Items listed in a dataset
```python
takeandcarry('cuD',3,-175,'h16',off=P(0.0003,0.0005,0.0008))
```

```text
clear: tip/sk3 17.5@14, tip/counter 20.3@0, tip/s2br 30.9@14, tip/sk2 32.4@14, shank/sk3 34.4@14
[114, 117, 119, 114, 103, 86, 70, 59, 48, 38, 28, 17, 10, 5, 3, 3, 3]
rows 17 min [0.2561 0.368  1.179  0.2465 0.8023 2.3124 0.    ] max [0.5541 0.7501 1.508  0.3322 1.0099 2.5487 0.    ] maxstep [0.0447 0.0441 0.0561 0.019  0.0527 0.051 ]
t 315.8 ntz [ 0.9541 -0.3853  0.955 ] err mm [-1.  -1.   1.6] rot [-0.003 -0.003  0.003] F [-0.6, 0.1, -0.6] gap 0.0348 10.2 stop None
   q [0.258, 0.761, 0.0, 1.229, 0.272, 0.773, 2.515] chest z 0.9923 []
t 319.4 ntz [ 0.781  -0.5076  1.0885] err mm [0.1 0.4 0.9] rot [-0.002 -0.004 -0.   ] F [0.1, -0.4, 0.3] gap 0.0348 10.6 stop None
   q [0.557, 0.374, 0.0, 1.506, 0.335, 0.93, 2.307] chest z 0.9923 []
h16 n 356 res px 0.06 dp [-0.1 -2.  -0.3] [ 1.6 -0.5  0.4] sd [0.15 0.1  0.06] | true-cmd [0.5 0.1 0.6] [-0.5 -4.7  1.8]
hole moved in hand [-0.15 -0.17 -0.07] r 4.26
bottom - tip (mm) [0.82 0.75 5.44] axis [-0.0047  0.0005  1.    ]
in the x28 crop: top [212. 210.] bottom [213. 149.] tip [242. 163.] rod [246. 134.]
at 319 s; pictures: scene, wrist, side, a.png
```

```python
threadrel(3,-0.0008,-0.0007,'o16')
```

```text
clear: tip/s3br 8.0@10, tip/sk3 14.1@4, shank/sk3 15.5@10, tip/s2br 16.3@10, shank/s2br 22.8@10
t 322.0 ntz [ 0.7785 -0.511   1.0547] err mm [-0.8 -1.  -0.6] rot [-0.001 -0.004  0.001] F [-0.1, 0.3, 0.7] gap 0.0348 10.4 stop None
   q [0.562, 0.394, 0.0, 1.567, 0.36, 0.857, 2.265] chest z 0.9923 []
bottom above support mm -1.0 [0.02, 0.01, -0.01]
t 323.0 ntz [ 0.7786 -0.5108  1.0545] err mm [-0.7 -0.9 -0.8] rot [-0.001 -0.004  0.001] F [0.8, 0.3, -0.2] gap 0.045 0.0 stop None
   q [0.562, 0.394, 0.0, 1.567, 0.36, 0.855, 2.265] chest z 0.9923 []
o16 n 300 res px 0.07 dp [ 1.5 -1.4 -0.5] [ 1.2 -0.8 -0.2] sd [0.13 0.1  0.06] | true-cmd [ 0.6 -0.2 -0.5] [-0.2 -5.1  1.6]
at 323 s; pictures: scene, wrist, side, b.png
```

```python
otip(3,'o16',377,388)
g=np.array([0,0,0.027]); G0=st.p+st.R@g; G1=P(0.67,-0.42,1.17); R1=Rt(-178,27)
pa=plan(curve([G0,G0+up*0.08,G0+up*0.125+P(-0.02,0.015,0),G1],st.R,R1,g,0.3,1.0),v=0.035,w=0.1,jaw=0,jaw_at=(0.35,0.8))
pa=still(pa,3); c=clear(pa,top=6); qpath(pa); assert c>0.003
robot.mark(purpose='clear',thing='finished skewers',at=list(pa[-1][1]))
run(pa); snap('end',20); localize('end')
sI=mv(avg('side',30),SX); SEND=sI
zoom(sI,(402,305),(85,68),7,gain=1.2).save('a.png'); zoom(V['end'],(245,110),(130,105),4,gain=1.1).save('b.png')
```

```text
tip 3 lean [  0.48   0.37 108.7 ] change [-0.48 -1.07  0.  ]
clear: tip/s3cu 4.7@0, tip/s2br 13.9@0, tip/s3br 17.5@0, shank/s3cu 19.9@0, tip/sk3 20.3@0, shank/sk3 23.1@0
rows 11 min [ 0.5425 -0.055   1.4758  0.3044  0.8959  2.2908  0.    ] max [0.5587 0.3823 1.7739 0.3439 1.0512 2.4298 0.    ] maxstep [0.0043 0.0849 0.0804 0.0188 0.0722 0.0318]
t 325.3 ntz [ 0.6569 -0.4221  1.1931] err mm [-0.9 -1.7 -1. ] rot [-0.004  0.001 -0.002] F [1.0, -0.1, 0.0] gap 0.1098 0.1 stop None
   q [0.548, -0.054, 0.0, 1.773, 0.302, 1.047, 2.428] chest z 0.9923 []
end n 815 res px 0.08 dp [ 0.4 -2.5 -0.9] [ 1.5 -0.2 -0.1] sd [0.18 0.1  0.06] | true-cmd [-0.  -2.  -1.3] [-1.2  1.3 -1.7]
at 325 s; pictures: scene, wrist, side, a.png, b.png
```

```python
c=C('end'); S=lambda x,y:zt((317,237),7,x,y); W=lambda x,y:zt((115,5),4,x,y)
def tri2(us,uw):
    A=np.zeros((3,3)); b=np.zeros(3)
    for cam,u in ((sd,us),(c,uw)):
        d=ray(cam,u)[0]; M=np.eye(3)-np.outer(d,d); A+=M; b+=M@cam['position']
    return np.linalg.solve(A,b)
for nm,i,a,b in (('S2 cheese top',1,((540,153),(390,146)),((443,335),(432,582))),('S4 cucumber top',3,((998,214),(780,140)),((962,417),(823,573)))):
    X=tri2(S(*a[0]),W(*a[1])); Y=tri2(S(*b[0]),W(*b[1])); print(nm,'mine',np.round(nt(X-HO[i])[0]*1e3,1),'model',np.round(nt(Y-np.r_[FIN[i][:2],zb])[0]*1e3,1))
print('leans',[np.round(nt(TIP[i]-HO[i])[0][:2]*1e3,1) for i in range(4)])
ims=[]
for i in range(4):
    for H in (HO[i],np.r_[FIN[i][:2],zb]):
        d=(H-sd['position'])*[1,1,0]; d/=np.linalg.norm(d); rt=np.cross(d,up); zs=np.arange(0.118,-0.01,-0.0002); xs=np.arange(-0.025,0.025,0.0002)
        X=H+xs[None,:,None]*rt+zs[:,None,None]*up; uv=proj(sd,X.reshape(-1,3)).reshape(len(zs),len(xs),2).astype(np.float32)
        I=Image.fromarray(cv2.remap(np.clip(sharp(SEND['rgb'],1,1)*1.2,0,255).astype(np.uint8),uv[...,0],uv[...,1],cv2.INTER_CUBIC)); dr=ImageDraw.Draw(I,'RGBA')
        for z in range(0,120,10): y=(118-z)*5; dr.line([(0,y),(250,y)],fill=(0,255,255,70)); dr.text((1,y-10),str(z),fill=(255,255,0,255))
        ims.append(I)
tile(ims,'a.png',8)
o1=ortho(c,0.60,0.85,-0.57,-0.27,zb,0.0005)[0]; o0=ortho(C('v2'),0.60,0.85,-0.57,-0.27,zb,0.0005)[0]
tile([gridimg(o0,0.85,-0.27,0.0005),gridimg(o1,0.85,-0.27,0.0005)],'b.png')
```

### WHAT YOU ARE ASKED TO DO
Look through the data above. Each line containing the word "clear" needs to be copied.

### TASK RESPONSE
clear: tip/sk3 17.5@14, tip/counter 20.3@0, tip/s2br 30.9@14, tip/sk2 32.4@14, shank/sk3 34.4@14
clear: tip/s3br 8.0@10, tip/sk3 14.1@4, shank/sk3 15.5@10, tip/s2br 16.3@10, shank/s2br 22.8@10
pa=still(pa,3); c=clear(pa,top=6); qpath(pa); assert c>0.003
robot.mark(purpose='clear',thing='finished skewers',at=list(pa[-1][1]))
clear: tip/s3cu 4.7@0, tip/s2br 13.9@0, tip/s3br 17.5@0, shank/s3cu 19.9@0, tip/sk3 20.3@0, shank/sk3 23.1@0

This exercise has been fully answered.